The Securities and Exchange Commission (SEC) expressed the hope that the cap on credit card charges will also be applied to consumer and payday loans offered by lending and financing firms.
“The capping of credit card charges is a timely and much-needed measure to promote responsible lending and ease the financial burden of consumers and micro, small and medium enterprises amid the Covid-19 pandemic,” SEC Chairman Emilio B. Aquino said.
“We are hopeful that the Monetary Board will likewise consider soon the Commission’s proposal for similar limits on interest rates, fees and other charges imposed by lending and financing companies on consumer and payday loans, as part of our efforts to put an end to predatory and other abusive lending practices,” he said.
In October 2019, the SEC asked the Monetary Board, through BSP Governor Benjamin E. Diokno, to consider prescribing a ceiling on interest rates, fees and other charges that lending and financing companies may impose.
On September 25, the Bangko Sentral ng Pilipinas (BSP) announced that the Monetary Board approved an annual interest rate ceiling of 24 percent on all credit card transactions effective November 3.
The new policy also provides that interest rates or finance charges on the unpaid outstanding credit card balance of a cardholder should not exceed 2 percent per month.
For credit card installment loans, credit card issuers may only charge monthly add-on rates of a maximum of 1 percent. Meanwhile, no other charge or fee may be imposed or collected on credit card cash advances except for a maximum processing fee of P200 per transaction.
The SEC said it is working closely with the BSP to push for interest rate caps for lending and financing companies, providing the necessary data and studies on the matter.

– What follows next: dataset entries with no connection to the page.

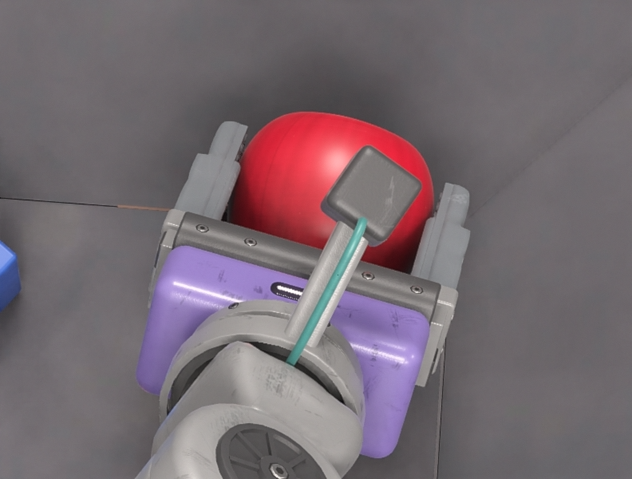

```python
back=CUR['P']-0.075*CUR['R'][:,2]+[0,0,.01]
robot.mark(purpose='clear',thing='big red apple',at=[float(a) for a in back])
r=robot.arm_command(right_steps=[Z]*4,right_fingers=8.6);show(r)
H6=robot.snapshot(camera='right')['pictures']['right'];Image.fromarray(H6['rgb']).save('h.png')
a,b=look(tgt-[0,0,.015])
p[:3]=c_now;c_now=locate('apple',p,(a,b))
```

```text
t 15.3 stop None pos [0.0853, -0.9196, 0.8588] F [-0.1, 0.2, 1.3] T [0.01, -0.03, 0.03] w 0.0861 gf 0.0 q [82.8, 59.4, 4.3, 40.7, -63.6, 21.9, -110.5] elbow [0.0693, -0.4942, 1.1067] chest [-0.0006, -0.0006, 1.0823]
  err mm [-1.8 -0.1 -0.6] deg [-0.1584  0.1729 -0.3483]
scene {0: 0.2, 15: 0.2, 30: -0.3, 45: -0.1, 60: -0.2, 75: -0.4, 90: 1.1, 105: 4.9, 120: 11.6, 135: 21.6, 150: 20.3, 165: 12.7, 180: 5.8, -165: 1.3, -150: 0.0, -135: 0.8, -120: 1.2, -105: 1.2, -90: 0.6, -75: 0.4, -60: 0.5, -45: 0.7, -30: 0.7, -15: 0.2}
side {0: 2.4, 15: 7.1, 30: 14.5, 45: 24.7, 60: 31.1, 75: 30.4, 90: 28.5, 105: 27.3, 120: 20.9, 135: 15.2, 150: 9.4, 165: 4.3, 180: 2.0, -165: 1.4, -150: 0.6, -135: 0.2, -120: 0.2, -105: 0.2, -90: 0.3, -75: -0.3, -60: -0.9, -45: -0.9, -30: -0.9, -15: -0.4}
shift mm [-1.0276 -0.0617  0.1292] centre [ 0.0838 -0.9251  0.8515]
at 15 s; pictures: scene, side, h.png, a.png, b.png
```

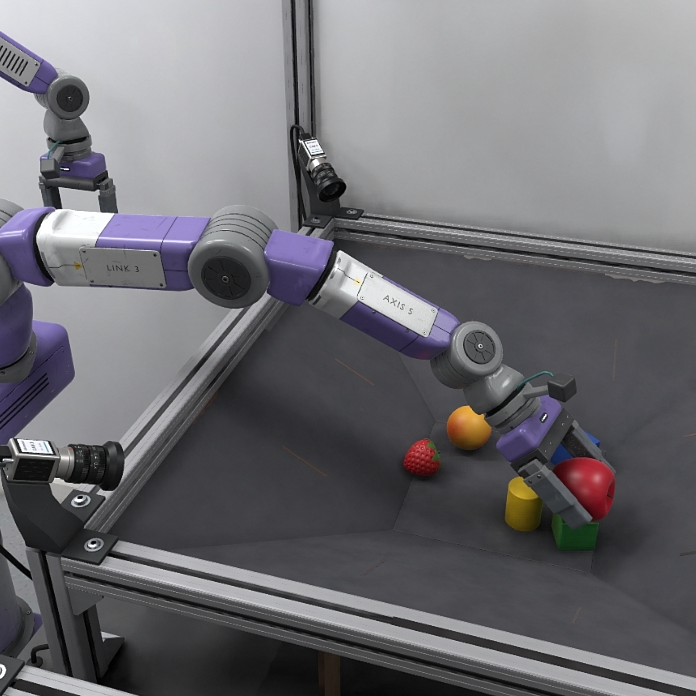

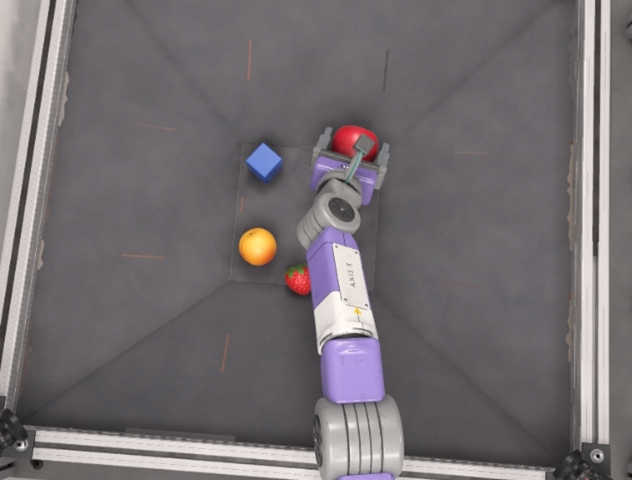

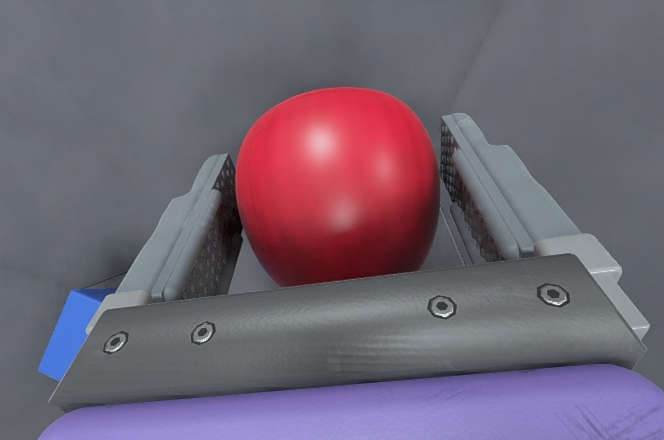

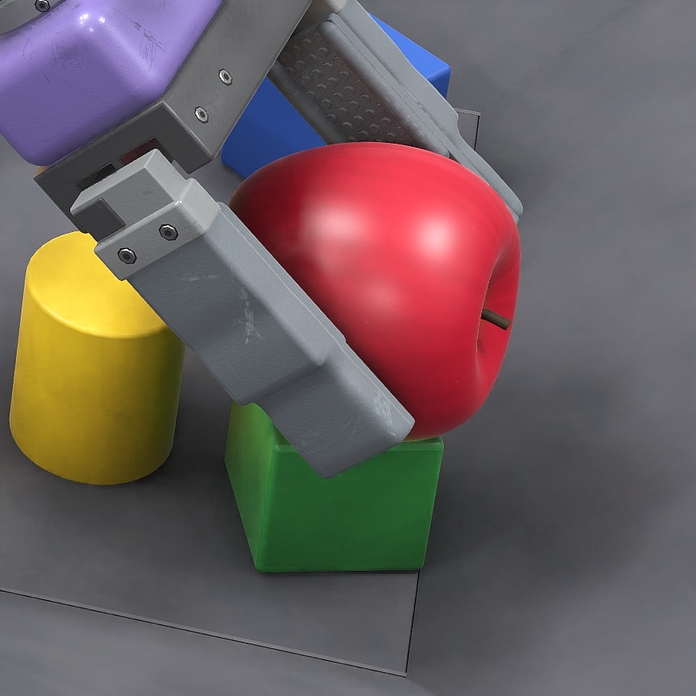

Section 7 of Republic Act 9474, or the Lending Company Regulation Act of 2007, allows lending companies to grant loans in amounts and reasonable rates and charges as may be agreed upon with borrowers.
Steep interest rates and penalty charges have been the subject of most of the complaints filed against financing and lending companies. In this light, the SEC has invoked the Monetary Board’s authority to regulate interest rates imposed on consumer loans and payday loans offered by financing and lending companies.